Ella, desde luego, había tratado de espabilarlo, sacudirlo como si le sacara de encima una capa de polvo. La sordera había sido lo primero que se había interpuesto entre los dos, como una pared. Su hijo nunca le había faltado al respeto, pero tampoco parecía tener fuerzas para conversar con adivinanzas y, desde luego, con los apuntes en cuadernillos o la tabla para rotuladores pegada en la puerta de la nevera. Él mismo había tenido la iniciativa de insistirle al otorrino en que le recomendara audífonos a la madre, como había hecho después de la primera y hasta de la segunda timpanoplastia; el otorrino le explicó que poco ayudaban en los casos de sordera neural. Bobby trató de argumentar, buscar alternativas; pero acabó aceptándolo. Y dejó de invertir energías en una guerra perdida. La muerte de Roger contribuyó a que no se entendieran: el cadáver con los ojos abiertos les había hecho ver que ellos también serían cadáveres, tarde o temprano, y que los ojos, o los oídos, o lo que fuese, irían a parar a la gélida inutilidad desvanecida en el hospital, menos real que sus recuerdos inexactos. Kristen no sabía si Bobby lo pensaba; pero ella sí —lo temía, mejor dicho. Con frecuencia las ideas, más que a sí mismas, se parecen al miedo de tenerlas. Cualquier intento de recuperar la esperanza era un desperdicio de horas mejor aprovechadas en la comida, la televisión y en la callada paz de la paciencia—.
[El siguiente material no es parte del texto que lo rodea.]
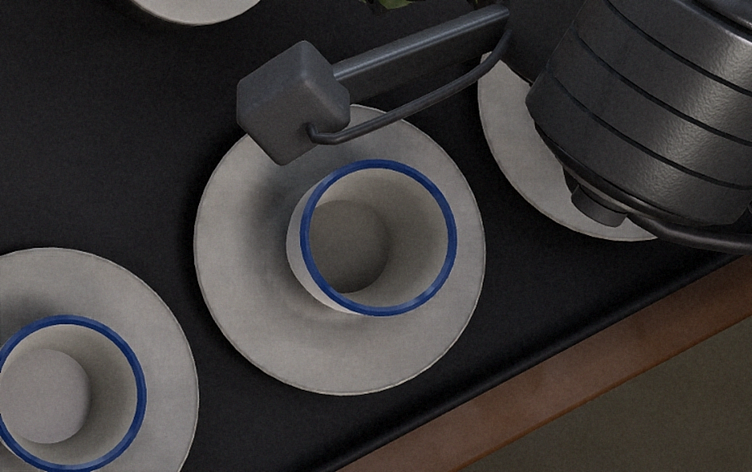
Kristen se sentía culpable, no tanto de sus ingobernables problemas de salud o su viudez como de no poder o no atreverse a liberar a Bobby de la carga que ella empezaba a ser. Bobby, sin faltar a sus deberes de hijo, se había convertido en marido que la mantenía y, de vez en cuando, en audífono viviente, traductor simultáneo que mediaba entre la pecera que tenía por cráneo y el mundo exterior. En eso había algo más que obligación familiar, inercia o tolerancia con una vieja. Ella no quería tanta mala suerte para su hijo, aunque tampoco divisaba una solución a corto plazo: parientes no le quedaban; había sido hija única de hijos únicos y en algunos momentos pensaba que arrastraba cierto tipo de soledad en la sangre, un Rh triste además de negativo. Pero esa sensación de precipicio abierto a cada paso confirmaba el amor que le tenía a Bobby, lo único que esparcía ecos en su mente cuando se ponía a meditar. En las noches en vela, era el lazo que la unía al hombre ya maduro que dormía con su sombra en otra habitación y era el único sustituto de las palabras, los ruidos del día a día o la música —que a estas alturas no sabía qué había sido. Siempre tuvo mala memoria para recordar letras y tonadas; ahora era muy tarde para esforzarse en aprenderlas o recuperarlas. A Bobby, de pequeño, casi no llegó a cantarle. Para dormirlo siempre lo había mecido, como si la oscilación de la marea o los movimientos del regazo fuesen más efectivos que otras curas para las enfermedades, los terrores y la noche—.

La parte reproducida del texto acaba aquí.